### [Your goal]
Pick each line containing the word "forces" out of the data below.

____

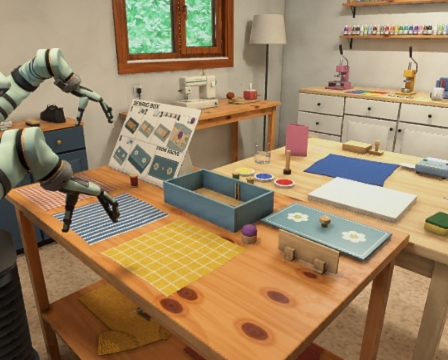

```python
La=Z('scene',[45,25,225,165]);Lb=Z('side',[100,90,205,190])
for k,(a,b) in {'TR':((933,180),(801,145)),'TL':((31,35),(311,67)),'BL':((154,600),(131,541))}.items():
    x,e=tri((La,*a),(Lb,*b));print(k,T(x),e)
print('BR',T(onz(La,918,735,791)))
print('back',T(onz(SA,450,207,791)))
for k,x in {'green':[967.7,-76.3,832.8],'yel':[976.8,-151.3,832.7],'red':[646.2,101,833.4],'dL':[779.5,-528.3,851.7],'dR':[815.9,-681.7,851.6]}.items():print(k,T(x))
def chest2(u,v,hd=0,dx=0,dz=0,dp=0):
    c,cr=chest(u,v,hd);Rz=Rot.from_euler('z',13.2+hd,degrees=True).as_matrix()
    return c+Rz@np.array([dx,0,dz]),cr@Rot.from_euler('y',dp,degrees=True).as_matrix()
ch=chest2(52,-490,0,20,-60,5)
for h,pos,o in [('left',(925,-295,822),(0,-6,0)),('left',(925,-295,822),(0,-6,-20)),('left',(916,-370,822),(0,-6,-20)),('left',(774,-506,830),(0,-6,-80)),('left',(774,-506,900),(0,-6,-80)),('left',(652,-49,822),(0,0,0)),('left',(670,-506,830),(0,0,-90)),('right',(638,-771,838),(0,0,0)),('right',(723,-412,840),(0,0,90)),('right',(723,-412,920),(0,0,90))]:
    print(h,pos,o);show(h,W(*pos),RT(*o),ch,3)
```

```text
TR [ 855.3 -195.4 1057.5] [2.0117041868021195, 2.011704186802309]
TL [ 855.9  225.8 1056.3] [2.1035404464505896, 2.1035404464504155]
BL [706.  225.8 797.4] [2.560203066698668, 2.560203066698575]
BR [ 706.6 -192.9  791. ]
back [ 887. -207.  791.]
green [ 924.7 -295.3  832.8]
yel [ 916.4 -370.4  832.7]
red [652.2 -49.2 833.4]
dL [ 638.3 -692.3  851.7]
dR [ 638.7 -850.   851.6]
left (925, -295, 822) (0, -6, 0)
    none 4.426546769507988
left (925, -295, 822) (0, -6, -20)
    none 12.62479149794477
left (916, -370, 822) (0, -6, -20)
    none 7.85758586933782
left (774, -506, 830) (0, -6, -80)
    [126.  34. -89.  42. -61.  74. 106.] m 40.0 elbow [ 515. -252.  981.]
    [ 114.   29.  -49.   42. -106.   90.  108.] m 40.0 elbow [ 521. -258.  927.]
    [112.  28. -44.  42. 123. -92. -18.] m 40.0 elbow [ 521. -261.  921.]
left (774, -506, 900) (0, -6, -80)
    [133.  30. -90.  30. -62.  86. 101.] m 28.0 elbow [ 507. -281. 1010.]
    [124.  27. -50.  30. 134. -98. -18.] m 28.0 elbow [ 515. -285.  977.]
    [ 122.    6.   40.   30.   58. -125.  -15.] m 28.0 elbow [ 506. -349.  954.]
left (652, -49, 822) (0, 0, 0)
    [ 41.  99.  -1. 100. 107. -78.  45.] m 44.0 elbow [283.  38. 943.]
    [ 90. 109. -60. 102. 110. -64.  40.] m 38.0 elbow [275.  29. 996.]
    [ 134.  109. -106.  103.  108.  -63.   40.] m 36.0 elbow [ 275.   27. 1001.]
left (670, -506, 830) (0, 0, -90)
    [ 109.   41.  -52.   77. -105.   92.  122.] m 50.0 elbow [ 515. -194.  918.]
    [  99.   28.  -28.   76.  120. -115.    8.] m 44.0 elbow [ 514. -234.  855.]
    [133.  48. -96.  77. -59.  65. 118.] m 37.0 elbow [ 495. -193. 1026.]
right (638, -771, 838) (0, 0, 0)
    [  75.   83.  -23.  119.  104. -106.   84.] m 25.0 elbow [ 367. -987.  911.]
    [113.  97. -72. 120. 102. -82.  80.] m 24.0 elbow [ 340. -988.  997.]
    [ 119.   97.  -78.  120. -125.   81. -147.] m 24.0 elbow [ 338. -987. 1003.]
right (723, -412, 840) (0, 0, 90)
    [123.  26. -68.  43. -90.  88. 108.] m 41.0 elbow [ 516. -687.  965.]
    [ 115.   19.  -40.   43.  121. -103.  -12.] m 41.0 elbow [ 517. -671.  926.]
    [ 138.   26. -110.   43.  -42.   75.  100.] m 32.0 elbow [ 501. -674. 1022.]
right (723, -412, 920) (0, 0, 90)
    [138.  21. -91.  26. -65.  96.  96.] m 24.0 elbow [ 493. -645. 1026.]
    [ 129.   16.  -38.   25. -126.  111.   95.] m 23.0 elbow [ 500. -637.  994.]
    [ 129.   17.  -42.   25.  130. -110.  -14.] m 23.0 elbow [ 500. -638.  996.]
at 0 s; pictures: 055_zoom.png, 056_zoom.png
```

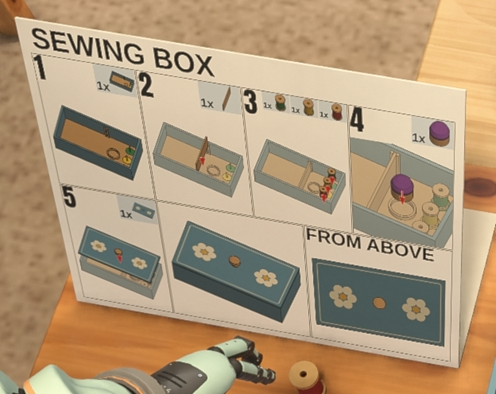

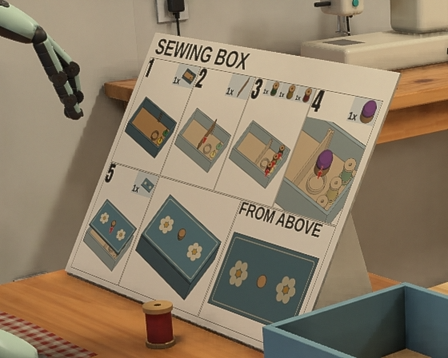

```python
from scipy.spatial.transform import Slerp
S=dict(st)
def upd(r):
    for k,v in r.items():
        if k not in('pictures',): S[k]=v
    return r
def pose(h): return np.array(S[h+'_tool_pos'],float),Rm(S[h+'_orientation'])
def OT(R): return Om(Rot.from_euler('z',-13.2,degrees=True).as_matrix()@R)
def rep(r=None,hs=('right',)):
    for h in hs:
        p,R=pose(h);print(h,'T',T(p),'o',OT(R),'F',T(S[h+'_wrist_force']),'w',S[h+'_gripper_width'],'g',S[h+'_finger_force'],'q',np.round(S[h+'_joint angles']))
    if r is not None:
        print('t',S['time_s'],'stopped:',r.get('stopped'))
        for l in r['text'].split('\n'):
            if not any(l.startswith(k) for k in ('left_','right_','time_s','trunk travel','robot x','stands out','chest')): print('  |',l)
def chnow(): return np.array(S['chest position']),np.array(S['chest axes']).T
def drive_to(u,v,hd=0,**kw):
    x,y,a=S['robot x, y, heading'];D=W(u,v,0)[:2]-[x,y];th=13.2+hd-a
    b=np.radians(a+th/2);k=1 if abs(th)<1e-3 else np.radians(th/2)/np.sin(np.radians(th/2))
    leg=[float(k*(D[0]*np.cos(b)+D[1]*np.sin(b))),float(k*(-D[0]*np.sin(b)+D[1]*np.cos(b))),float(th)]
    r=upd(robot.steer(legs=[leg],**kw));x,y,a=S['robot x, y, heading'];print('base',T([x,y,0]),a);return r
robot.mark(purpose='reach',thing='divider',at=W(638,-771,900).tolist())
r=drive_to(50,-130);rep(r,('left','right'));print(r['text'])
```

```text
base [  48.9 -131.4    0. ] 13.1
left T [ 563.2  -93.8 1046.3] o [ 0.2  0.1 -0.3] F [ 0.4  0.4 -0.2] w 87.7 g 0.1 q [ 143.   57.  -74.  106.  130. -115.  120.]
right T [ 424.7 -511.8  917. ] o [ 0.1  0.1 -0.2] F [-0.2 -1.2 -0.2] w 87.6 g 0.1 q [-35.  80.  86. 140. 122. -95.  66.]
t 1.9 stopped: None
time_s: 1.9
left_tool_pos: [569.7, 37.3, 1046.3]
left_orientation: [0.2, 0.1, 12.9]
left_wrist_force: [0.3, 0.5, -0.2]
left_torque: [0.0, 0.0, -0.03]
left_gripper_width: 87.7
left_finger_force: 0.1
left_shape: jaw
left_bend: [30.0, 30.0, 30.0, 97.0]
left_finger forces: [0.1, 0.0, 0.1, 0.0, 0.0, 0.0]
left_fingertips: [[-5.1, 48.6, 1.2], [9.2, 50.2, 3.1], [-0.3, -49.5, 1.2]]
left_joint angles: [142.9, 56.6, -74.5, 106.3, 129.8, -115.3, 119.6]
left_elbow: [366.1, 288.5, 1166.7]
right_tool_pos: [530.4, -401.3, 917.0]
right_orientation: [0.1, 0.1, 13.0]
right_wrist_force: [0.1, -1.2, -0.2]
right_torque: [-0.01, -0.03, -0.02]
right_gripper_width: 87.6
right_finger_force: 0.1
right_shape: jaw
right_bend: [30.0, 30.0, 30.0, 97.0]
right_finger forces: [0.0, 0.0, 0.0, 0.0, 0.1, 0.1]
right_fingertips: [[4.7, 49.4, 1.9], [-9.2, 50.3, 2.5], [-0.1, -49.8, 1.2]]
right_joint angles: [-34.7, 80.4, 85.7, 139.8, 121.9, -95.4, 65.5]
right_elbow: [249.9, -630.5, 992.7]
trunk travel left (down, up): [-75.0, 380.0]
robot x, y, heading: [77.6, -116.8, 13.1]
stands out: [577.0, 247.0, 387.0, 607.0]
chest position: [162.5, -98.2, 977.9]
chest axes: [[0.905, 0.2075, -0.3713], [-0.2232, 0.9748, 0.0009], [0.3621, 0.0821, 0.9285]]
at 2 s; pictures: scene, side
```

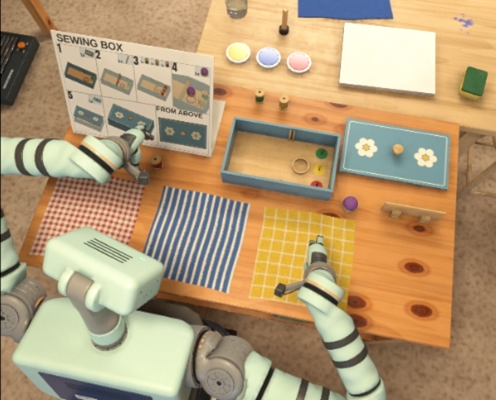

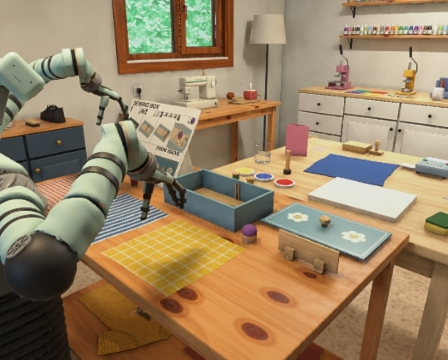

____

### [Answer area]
left_finger forces: [0.1, 0.0, 0.1, 0.0, 0.0, 0.0]
right_finger forces: [0.0, 0.0, 0.0, 0.0, 0.1, 0.1]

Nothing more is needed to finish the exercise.